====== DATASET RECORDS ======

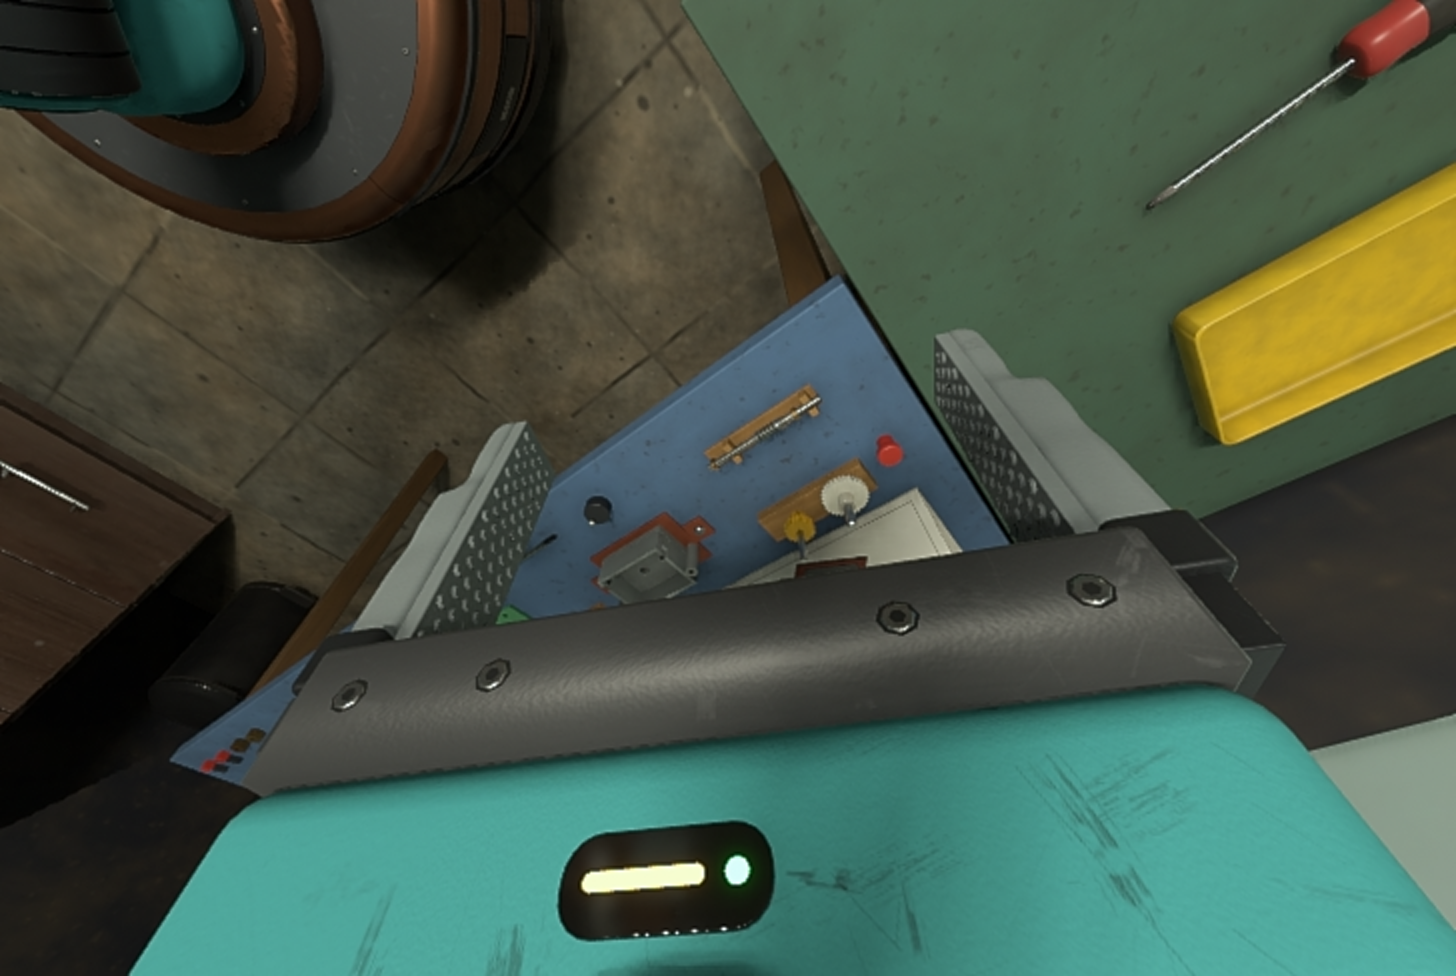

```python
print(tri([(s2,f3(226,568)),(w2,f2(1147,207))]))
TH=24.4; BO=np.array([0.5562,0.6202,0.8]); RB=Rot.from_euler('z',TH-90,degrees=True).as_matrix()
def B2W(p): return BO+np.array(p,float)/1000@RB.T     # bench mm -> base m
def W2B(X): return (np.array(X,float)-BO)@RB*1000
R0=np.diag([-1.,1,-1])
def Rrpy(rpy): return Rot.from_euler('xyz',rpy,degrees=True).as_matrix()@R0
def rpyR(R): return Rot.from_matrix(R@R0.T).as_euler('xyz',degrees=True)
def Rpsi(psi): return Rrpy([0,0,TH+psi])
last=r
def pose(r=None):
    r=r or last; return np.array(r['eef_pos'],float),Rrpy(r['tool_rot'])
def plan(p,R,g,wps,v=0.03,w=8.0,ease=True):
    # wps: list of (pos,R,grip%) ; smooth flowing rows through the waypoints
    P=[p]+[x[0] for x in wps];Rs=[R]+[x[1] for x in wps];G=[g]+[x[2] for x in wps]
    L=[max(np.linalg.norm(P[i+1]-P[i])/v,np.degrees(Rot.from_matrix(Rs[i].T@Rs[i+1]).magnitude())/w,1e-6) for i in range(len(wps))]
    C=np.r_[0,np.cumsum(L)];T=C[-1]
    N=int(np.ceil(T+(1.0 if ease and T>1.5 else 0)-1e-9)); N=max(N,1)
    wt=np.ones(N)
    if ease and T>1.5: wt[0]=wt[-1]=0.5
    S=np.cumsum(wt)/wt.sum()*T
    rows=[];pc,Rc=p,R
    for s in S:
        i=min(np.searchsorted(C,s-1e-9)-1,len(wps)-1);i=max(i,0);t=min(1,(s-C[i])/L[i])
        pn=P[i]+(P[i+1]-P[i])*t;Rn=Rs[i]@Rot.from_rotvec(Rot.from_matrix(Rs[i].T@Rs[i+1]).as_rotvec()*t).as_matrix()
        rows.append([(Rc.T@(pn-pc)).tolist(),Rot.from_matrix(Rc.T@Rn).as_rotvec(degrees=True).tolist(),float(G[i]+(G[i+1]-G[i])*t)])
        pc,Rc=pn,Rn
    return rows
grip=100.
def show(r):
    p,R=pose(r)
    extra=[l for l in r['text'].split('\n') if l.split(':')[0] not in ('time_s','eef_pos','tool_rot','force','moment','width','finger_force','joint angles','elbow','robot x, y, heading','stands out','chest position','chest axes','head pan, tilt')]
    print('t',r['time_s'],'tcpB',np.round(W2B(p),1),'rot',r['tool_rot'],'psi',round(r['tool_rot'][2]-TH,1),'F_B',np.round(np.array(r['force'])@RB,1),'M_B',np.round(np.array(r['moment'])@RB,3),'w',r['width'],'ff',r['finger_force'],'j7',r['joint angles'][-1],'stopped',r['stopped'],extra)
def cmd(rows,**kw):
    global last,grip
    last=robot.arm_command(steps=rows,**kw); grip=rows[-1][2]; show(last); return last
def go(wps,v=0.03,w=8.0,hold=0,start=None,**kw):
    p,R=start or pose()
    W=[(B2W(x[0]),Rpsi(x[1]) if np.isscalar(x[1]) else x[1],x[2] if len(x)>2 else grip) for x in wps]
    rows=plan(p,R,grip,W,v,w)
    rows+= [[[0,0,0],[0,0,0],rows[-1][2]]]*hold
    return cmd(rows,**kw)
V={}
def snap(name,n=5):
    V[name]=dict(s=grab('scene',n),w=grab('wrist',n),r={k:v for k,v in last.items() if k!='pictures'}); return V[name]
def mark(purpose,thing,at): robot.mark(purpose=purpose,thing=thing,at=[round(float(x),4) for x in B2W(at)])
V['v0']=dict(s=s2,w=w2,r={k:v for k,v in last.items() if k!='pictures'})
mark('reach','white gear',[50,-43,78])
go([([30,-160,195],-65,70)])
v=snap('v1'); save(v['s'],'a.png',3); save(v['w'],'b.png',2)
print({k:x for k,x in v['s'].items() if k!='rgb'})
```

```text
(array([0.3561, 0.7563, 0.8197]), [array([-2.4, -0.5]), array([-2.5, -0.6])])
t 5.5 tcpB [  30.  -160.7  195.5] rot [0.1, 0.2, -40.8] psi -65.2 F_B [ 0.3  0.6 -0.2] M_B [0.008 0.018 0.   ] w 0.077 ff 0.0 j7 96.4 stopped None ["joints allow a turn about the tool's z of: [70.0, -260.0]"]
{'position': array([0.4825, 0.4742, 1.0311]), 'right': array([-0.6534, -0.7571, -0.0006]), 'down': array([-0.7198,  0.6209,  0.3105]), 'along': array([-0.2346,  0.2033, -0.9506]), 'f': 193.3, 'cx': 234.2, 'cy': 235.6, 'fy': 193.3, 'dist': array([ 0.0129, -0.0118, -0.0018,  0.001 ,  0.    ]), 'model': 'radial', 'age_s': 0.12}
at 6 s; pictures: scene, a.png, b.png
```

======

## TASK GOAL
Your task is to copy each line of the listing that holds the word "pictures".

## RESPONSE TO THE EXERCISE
    V[name]=dict(s=grab('scene',n),w=grab('wrist',n),r={k:v for k,v in last.items() if k!='pictures'}); return V[name]
V['v0']=dict(s=s2,w=w2,r={k:v for k,v in last.items() if k!='pictures'})
at 6 s; pictures: scene, a.png, b.png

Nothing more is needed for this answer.